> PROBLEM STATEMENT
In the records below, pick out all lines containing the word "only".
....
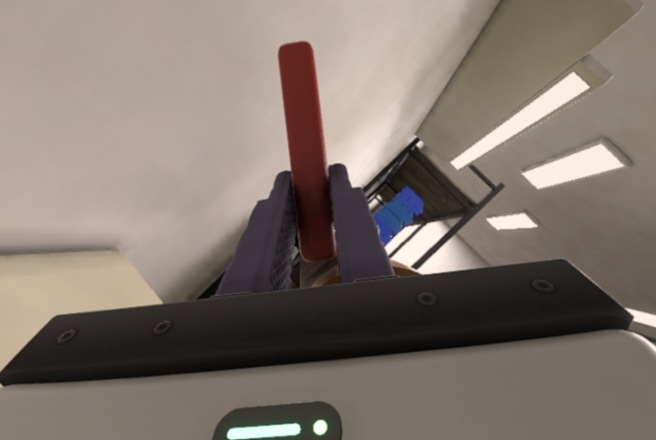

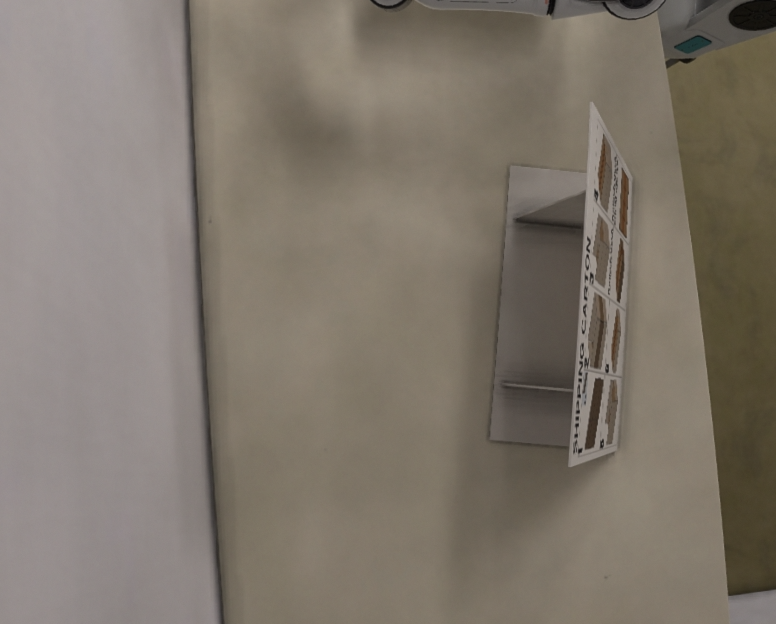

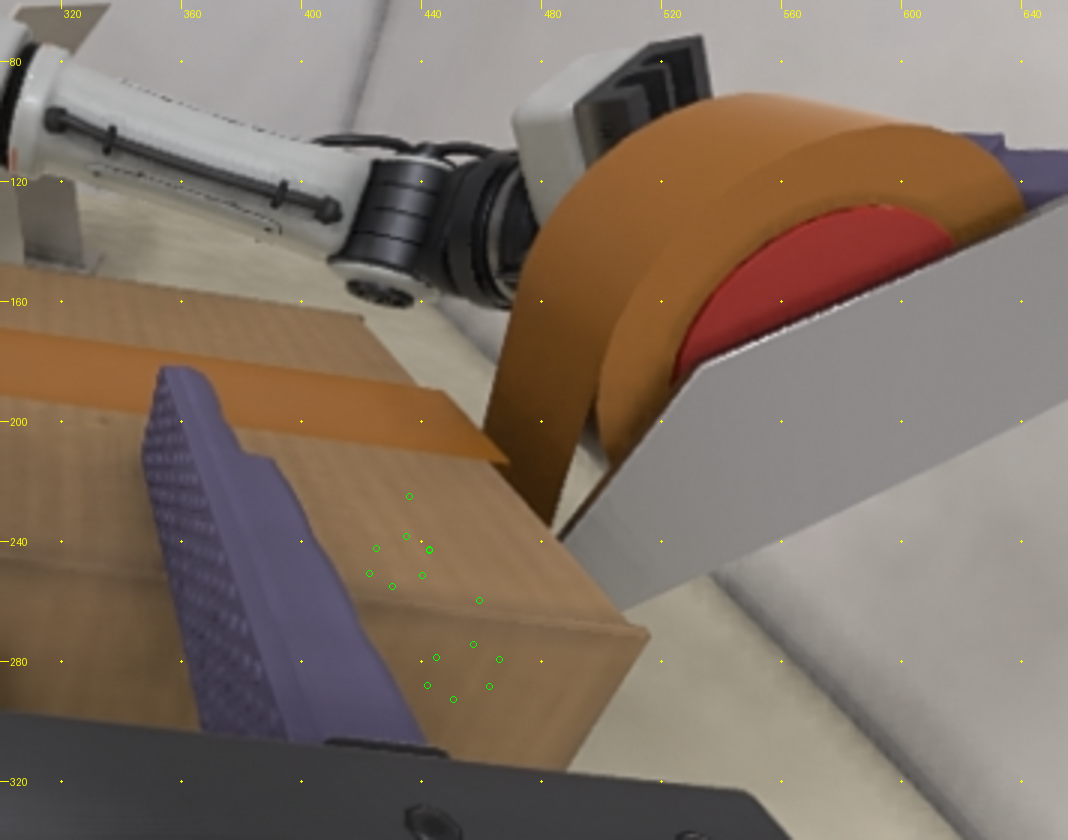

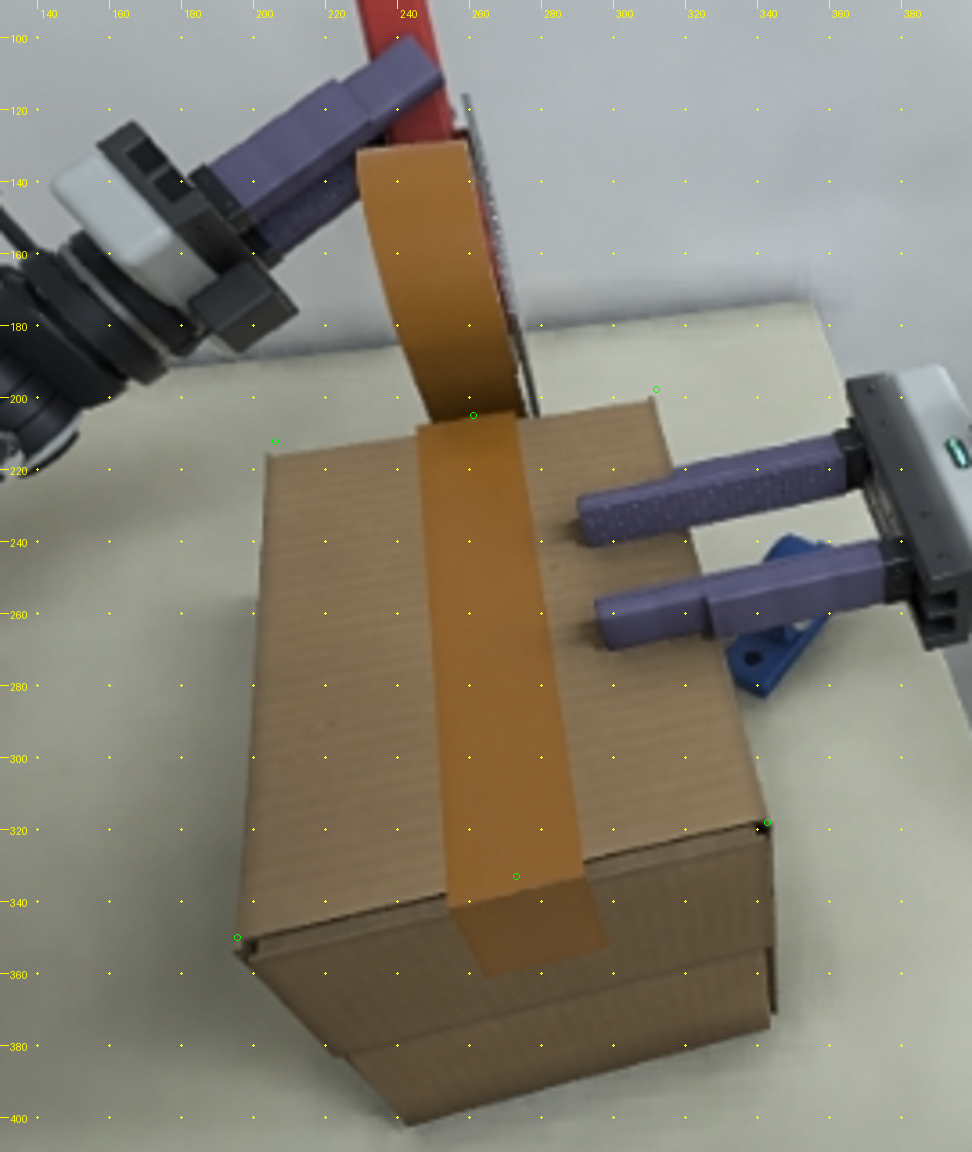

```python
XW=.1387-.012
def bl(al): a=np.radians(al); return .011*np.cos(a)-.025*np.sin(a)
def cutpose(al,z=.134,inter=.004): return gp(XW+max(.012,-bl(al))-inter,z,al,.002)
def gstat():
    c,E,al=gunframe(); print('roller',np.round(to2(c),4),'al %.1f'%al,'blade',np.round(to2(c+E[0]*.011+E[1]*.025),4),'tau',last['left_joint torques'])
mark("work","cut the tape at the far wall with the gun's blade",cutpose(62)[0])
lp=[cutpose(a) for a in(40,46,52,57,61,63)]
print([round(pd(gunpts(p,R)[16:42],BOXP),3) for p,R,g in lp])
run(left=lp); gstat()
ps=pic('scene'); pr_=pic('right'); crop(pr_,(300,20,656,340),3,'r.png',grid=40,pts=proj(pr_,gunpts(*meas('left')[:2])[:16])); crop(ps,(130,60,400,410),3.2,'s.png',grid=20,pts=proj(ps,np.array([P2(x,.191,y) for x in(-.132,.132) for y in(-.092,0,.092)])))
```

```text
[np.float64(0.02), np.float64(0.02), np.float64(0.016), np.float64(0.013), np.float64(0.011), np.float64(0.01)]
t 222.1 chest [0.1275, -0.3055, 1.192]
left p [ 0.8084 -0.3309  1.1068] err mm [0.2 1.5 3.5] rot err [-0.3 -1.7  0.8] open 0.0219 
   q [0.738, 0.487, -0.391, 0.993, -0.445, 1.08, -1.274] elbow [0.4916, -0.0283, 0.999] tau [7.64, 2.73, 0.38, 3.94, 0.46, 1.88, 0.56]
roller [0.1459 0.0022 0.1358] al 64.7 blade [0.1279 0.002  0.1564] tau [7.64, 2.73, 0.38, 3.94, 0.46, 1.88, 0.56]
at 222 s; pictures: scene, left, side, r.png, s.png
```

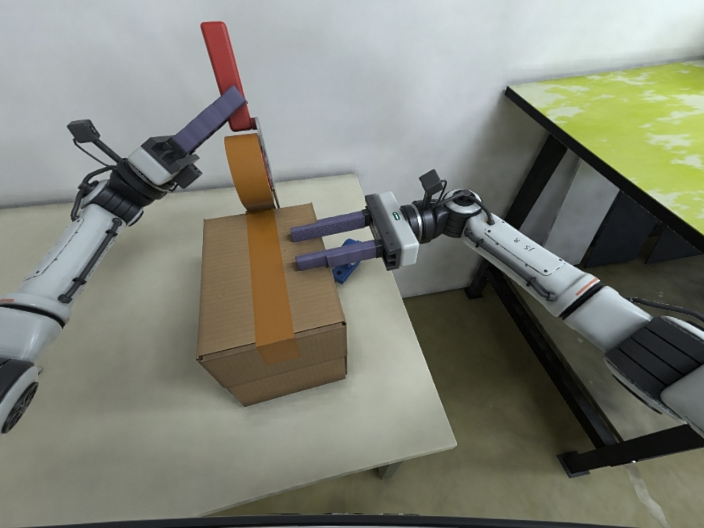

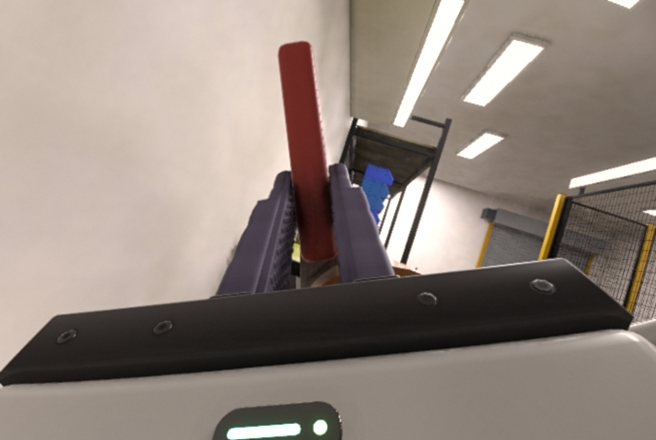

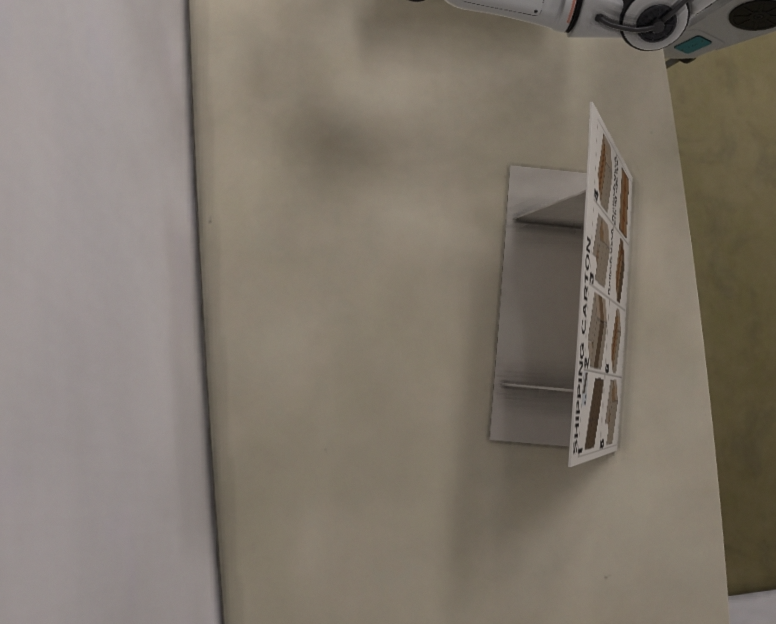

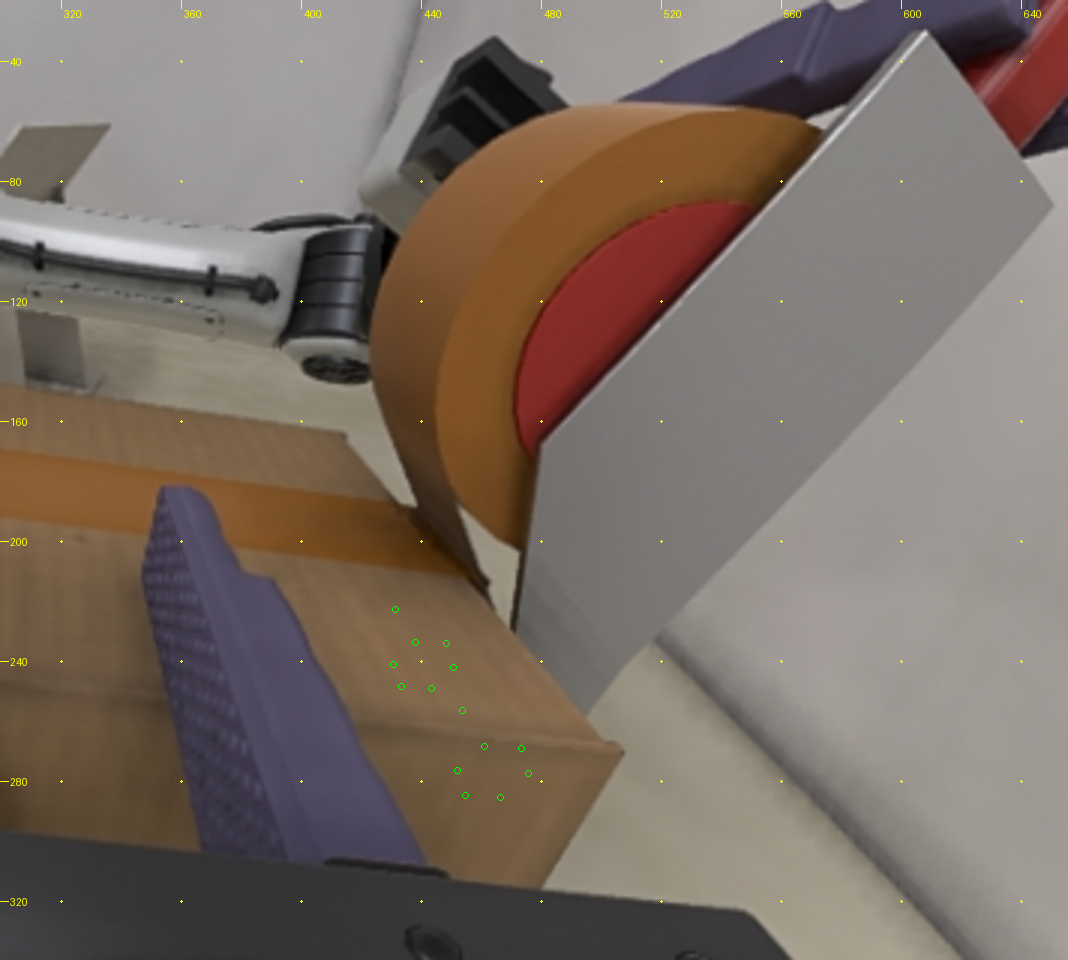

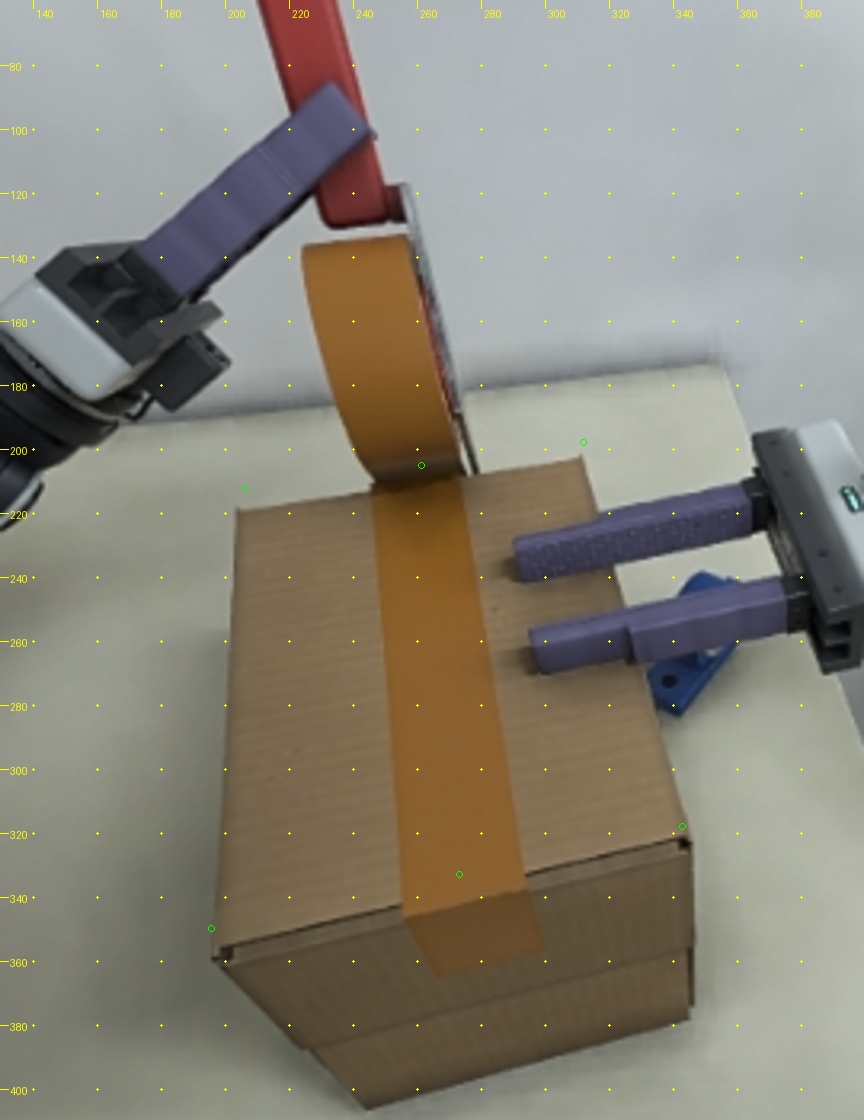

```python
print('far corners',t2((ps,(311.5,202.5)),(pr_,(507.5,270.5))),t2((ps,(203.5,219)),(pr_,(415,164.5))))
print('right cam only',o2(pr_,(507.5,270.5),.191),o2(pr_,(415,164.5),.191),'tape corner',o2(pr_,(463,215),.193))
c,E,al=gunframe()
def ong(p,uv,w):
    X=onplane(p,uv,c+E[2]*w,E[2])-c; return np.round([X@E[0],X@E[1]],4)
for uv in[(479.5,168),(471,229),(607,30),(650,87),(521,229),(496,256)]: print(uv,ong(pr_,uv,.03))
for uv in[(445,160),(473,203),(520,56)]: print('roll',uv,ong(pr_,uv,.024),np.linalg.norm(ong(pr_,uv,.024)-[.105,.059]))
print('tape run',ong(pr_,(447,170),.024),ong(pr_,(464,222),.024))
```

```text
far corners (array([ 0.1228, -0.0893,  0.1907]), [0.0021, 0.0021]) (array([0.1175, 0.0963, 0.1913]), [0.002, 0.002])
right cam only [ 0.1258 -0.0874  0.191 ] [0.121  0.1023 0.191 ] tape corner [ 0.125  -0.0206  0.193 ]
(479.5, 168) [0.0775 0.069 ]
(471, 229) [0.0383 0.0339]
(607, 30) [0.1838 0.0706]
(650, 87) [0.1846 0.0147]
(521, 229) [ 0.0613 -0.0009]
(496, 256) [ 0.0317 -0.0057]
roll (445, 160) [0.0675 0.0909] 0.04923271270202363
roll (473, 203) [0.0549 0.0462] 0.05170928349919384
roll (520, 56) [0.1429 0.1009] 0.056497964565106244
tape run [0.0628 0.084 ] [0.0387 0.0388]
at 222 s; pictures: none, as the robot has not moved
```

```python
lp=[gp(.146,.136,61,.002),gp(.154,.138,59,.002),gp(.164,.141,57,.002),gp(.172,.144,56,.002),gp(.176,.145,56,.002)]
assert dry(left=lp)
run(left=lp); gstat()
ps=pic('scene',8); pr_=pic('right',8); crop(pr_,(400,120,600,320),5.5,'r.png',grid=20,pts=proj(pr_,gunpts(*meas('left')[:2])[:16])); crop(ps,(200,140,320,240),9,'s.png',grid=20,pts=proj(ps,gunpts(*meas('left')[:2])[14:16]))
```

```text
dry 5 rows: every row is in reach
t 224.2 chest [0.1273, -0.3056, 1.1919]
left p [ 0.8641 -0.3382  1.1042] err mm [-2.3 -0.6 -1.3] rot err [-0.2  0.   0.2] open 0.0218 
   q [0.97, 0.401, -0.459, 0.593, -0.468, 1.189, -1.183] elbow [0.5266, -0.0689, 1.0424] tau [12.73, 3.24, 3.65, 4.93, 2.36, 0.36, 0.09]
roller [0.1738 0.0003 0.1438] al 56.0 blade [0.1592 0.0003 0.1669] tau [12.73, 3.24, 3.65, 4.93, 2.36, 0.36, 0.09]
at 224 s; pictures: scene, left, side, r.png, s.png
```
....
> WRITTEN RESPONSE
print('right cam only',o2(pr_,(507.5,270.5),.191),o2(pr_,(415,164.5),.191),'tape corner',o2(pr_,(463,215),.193))
right cam only [ 0.1258 -0.0874  0.191 ] [0.121  0.1023 0.191 ] tape corner [ 0.125  -0.0206  0.193 ]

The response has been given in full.